Fracture toughness varies by approximately 4 orders of magnitude across materials. Metals hold the highest values of fracture toughness and ceramics holds the lowest. Cracks cannot easily propagate in tough materials, making metals highly resistant to cracking under stress and gives their stress–strain curve a large zone of plastic flow. Even though ceramics have a lower fracture toughness they show an exceptional improvement in the stress fracture that is attributed to their 1.5 orders of magnitude strength increase, relative to metals. The fracture toughness of composites, made by combining engineering ceramics with engineering polymers, greatly exceeds the individual fracture toughness of the constituent materials.

== Mechanisms ==
=== Intrinsic mechanisms ===
Intrinsic toughening mechanisms are processes which act ahead of the crack tip to increase the material's toughness. These mechanisms operate at the atomic or microscopic level and are fundamental to the material itself, rather than being influenced by external factors. These will tend to be related to the structure and bonding of the base material, as well as microstructural features and additives to it. Examples of mechanisms include:
- crack deflection by secondary phases,
- crack separation due to fine grain structure
- changes in the crack path due to grain boundaries

Any alteration to the base material which increases its ductility can also be thought of as intrinsic toughening.

==== Grain boundaries ====
The presence of grains in a material can also affect its toughness by affecting the way cracks propagate. In front of a crack, a plastic zone can be present as the material yields. Beyond that region, the material remains elastic. The conditions for fracture are the most favorable at the boundary between this plastic and elastic zone, and thus cracks often initiate by the cleavage of a grain at that location.

At low temperatures, where the material can become completely brittle, such as in a body-centered cubic (BCC) metal, the plastic zone shrinks away, and only the elastic zone exists. In this state, the crack will propagate by successive cleavage of the grains. At these low temperatures, the yield strength is high, but the fracture strain and crack tip radius of curvature are low, leading to a low toughness.

Additionally, the lack of plastic deformation at low temperatures results in minimal energy absorption before fracture, making the material highly susceptible to sudden and catastrophic failure. This brittle behavior is particularly critical in structural applications, where impact loading or stress concentrations can rapidly initiate fracture.
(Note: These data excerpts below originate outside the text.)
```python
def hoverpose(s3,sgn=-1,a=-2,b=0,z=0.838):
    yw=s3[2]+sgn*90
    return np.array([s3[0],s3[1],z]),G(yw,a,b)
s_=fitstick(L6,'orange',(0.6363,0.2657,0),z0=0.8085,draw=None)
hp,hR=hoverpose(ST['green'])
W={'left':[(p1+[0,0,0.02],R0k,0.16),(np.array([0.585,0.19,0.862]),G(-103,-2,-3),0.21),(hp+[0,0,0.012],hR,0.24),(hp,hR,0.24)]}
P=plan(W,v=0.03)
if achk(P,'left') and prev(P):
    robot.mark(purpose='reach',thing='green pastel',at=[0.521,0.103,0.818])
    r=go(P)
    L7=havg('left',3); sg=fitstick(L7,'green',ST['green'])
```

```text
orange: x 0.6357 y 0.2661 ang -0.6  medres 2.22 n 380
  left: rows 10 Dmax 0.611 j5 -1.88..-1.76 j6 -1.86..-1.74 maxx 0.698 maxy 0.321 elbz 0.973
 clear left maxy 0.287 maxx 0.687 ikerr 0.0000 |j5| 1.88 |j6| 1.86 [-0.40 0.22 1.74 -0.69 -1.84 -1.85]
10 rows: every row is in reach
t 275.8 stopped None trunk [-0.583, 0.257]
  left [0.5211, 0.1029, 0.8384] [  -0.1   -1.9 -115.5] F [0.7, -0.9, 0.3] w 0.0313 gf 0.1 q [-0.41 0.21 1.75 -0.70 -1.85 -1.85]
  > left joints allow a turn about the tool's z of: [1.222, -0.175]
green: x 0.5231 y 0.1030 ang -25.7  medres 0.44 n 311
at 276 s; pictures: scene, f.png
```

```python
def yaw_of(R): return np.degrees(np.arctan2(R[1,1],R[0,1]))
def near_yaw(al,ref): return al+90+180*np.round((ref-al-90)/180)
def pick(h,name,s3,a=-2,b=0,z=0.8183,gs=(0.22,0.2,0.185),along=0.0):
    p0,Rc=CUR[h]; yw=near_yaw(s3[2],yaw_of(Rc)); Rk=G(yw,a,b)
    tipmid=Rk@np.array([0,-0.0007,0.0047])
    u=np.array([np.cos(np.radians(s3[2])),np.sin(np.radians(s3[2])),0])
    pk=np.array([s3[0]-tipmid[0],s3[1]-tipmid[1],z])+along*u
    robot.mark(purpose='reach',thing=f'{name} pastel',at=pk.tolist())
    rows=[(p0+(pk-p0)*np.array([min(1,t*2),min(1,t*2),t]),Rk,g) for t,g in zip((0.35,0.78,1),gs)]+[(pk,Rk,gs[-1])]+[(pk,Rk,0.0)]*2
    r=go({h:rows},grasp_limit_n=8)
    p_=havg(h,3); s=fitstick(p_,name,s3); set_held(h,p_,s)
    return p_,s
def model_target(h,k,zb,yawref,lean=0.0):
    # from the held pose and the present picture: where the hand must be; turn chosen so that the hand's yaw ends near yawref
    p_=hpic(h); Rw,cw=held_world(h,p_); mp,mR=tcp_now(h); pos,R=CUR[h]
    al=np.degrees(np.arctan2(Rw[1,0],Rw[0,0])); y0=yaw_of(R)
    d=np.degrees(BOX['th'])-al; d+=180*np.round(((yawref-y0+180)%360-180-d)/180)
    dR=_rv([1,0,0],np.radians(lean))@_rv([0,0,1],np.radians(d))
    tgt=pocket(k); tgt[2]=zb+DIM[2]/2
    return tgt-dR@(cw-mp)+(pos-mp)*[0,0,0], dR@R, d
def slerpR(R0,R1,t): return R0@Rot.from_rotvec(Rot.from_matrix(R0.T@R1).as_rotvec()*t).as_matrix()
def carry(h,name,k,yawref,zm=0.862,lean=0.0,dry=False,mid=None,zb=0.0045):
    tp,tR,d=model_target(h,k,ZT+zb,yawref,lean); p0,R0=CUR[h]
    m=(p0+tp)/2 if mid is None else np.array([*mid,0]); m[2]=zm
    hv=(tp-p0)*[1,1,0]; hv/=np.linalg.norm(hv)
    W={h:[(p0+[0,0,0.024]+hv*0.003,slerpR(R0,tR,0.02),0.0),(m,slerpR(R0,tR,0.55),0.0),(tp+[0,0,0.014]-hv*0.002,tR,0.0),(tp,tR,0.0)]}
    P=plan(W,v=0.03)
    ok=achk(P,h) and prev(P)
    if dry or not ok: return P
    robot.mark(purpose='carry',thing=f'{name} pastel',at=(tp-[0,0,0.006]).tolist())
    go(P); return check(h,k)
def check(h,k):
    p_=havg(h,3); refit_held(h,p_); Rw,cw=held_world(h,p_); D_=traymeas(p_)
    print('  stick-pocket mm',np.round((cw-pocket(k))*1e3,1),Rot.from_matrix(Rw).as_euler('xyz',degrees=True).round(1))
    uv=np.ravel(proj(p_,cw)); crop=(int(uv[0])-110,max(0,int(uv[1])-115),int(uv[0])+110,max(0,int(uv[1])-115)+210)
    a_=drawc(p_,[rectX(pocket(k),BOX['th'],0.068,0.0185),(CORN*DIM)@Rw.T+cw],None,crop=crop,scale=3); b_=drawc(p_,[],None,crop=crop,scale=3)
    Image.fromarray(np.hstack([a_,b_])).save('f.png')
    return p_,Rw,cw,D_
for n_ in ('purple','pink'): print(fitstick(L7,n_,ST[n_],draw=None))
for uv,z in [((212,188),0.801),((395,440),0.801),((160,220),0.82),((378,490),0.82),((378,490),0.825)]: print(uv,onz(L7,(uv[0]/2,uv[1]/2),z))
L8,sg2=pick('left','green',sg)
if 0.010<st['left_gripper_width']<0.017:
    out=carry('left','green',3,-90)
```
The ductile-to-brittle transition temperature (DBTT) defines the temperature below which a material exhibits this brittle nature, and in BCC metals, it varies based on factors such as impurity content, grain size, and alloying elements. Engineering solutions, such as grain refinement or controlled heat treatments, are often employed to lower the DBTT and improve low-temperature toughness. Furthermore, external factors like strain rate and triaxial stress states can exacerbate brittleness, making careful material selection crucial for applications operating in cold environments.

At higher temperatures, the yield strength decreases, and leads to the formation of the plastic zone. Cleavage is likely to initiate at the elastic-plastic zone boundary, and then link back to the main crack tip. This is usually a mixture of cleavages of grains, and ductile fracture of grains known as fibrous linkages. The percentage of fibrous linkages increase as temperature increases until the linkup is entirely fibrous linkages. In this state, even though yield strength is lower, the presence of ductile fracture and a higher crack tip radius of curvature results in a higher toughness.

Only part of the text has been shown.